Former police officer Mr. Hendron has claimed that he was forced out of his job after being arrested in 2007 for being drunk and disorderly.

He denies being drunk or disorderly and claims that the arrest, which was by two 'specials', had been motivated by something other than a desire to protect the public interest. He suggested that they might have instead been both homophobic and ageist.

Mr. Hendron also claimed that the two specials were actually drunk when they arrested him. They had grabbed him after he tripped while leaving a pub in Kensington following some Christmas drinks in 2007. They had shouted at him: "You're nicked, guv, for drunk and disorderly." At the time he was an inspector with responsibility for Special Constables in Kensington and Chelsea. Following the arrest he claims to have been victimised by the force and moved around from job to job before finally having to resign.

Having been arrested and taken to the police station he claims that he was never given a chance to put across his side of the events that night. Shortly after his arrest he was moved to what he described as a "non-job". He was later moved a second time to a role in Tower Hamlets where he was bullied and harassed. He explained that no one knew that the specials that had arrested him were drunk; they simply knew he had been arrested. The bullying, which included comments from the senior management team became so intense that he was forced to leave in 2009.

In his court filings Mr.
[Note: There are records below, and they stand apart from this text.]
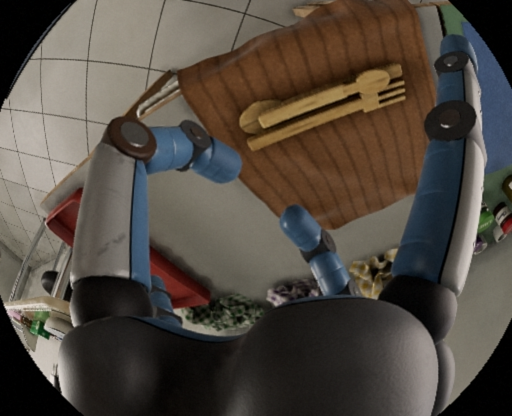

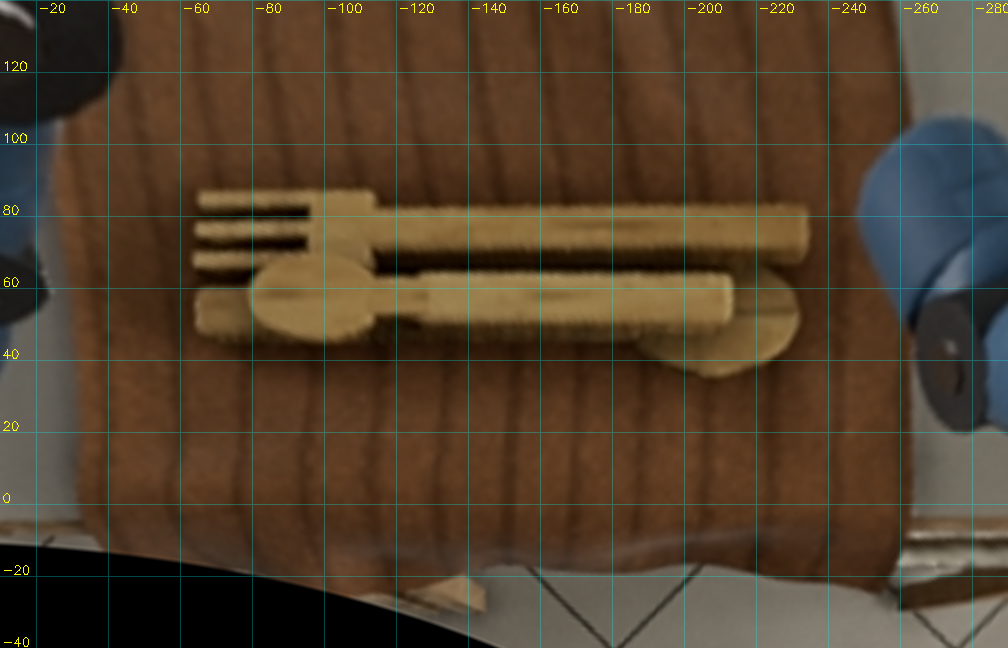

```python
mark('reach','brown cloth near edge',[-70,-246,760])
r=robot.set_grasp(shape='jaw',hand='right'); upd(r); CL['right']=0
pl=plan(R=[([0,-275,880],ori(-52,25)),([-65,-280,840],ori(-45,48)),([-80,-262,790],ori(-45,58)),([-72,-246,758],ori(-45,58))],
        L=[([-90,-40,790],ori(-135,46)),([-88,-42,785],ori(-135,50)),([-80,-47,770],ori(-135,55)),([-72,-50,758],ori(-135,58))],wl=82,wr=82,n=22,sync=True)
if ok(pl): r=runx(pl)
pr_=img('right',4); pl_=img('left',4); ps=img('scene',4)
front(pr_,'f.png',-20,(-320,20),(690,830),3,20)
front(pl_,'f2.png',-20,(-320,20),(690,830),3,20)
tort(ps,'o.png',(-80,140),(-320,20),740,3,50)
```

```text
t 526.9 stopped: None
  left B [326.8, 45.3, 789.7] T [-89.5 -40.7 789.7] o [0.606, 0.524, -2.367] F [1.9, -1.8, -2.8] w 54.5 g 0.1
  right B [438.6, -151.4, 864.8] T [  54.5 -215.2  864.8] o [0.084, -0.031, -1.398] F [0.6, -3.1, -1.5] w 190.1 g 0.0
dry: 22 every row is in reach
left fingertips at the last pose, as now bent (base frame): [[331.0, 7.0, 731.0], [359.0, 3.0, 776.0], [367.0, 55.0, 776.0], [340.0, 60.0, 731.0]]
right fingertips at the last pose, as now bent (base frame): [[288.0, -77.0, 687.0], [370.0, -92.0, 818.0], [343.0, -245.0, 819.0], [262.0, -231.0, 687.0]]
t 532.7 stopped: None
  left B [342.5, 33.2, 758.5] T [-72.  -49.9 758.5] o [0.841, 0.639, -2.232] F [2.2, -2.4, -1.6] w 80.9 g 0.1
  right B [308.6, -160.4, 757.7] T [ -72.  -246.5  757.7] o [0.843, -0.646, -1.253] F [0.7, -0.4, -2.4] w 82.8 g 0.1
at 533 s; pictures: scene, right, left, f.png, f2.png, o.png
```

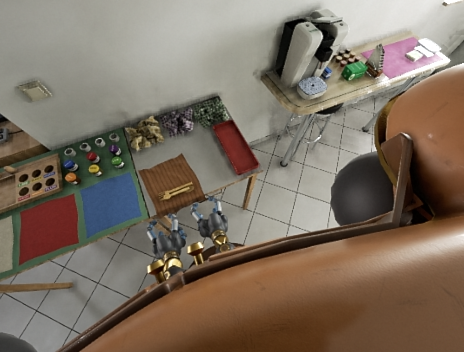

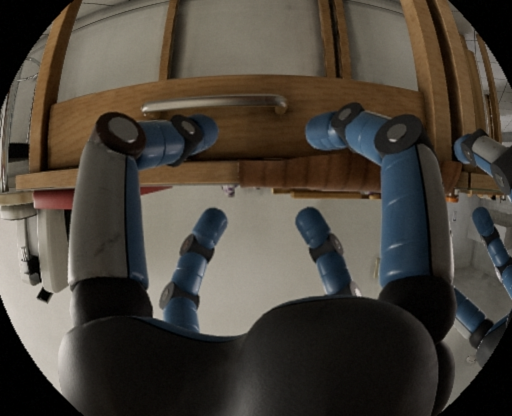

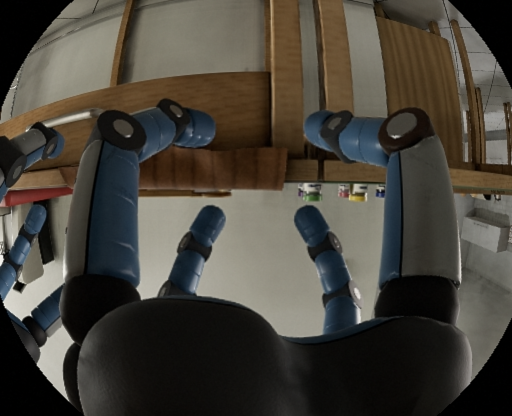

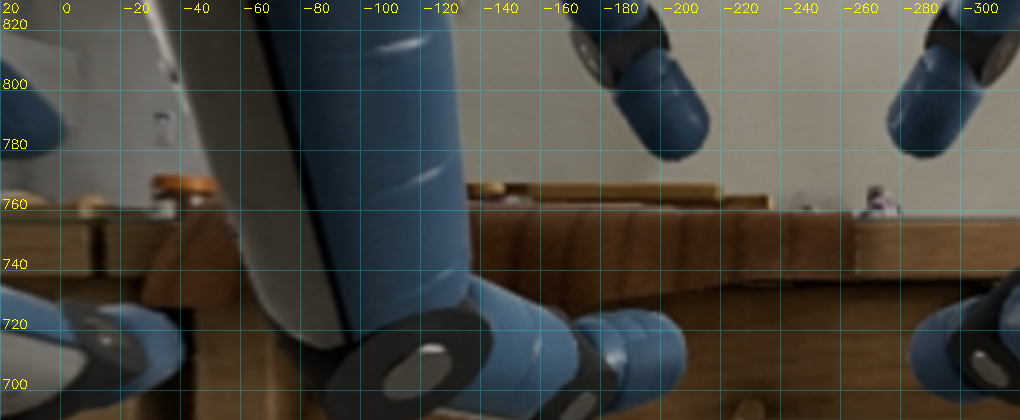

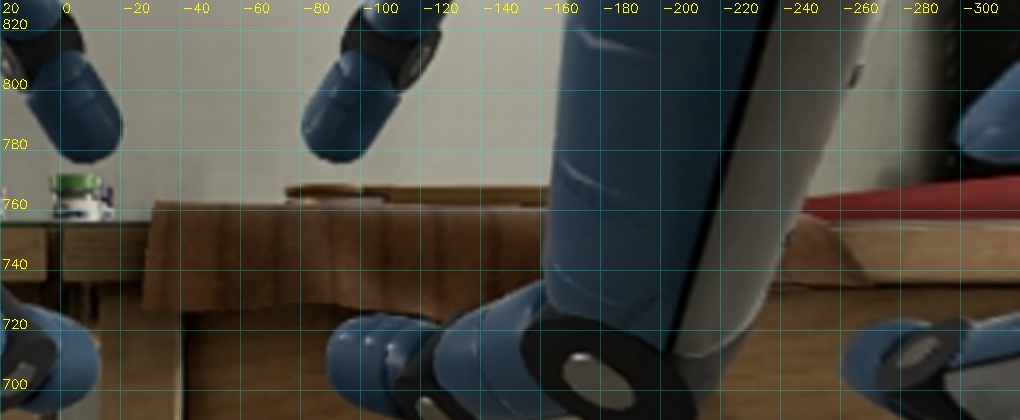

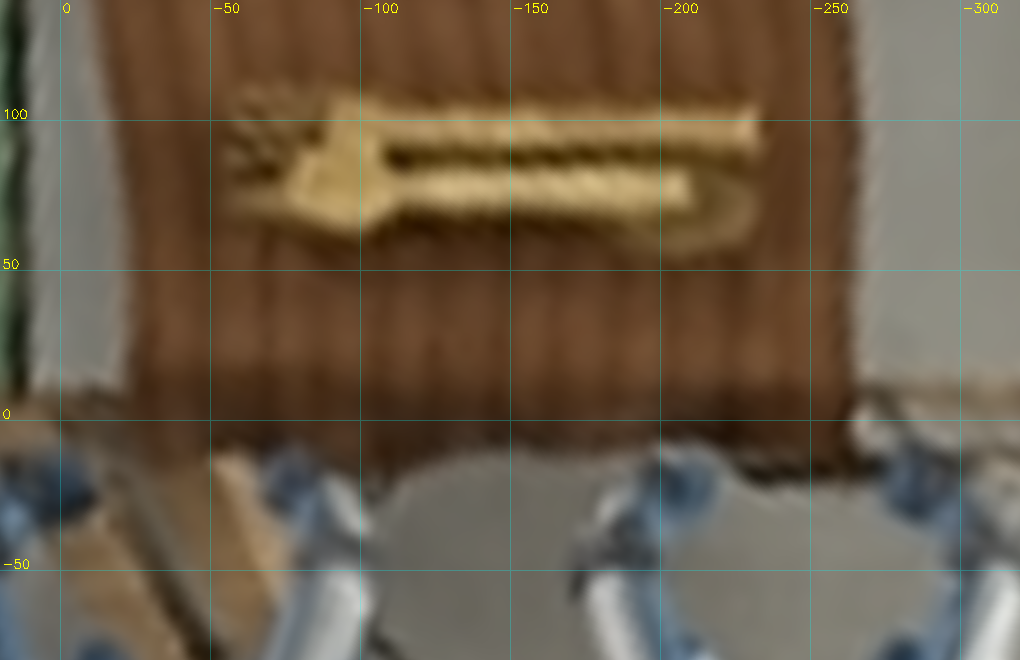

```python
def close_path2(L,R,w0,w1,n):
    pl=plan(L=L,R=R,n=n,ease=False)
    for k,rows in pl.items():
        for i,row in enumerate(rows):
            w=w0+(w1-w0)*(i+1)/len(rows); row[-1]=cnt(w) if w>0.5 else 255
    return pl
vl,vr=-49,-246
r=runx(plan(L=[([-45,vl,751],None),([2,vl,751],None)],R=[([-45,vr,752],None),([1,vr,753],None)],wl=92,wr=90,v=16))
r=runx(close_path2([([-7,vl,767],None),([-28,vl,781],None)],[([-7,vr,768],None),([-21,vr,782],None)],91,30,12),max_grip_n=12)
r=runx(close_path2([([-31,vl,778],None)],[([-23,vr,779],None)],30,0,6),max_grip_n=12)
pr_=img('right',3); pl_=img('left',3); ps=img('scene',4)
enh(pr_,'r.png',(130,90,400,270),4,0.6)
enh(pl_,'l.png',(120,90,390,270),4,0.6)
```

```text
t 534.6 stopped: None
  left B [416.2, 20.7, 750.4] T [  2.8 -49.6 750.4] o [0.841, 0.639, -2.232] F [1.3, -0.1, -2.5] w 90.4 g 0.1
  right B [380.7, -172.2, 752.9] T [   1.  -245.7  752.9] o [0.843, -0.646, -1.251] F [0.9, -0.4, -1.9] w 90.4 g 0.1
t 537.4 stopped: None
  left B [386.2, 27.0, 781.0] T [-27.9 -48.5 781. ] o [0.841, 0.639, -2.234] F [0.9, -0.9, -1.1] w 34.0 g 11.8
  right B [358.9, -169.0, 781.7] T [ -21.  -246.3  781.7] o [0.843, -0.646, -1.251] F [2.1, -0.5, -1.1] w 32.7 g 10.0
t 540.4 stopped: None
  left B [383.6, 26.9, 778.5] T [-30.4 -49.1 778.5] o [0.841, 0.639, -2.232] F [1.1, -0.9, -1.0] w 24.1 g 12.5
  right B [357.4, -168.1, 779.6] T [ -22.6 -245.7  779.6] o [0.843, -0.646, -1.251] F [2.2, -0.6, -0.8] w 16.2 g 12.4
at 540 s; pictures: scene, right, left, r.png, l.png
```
Hendron claims that the arrest was unlawful. Since retraining as a Barrister he explained that "The claimant was arrested for drunk and disorderly when in fact there was no disorder," and that the specials "acted unlawfully and maliciously in exercising their power, which was motivated by personal reasons against the claimant." Mr. Hendron feels let down and is claiming compensation as a result of what he feels was targeted bullying as well as there having been no actions taken against the two specials.

Commenting on the two specials who had arrested him he noted that "If you are a regular police officer you spend eight to 10 hours a day at work the last thing you want to do after work is arrest someone. These specials, because they don't do much in terms of policing, get carried away and misuse their powers."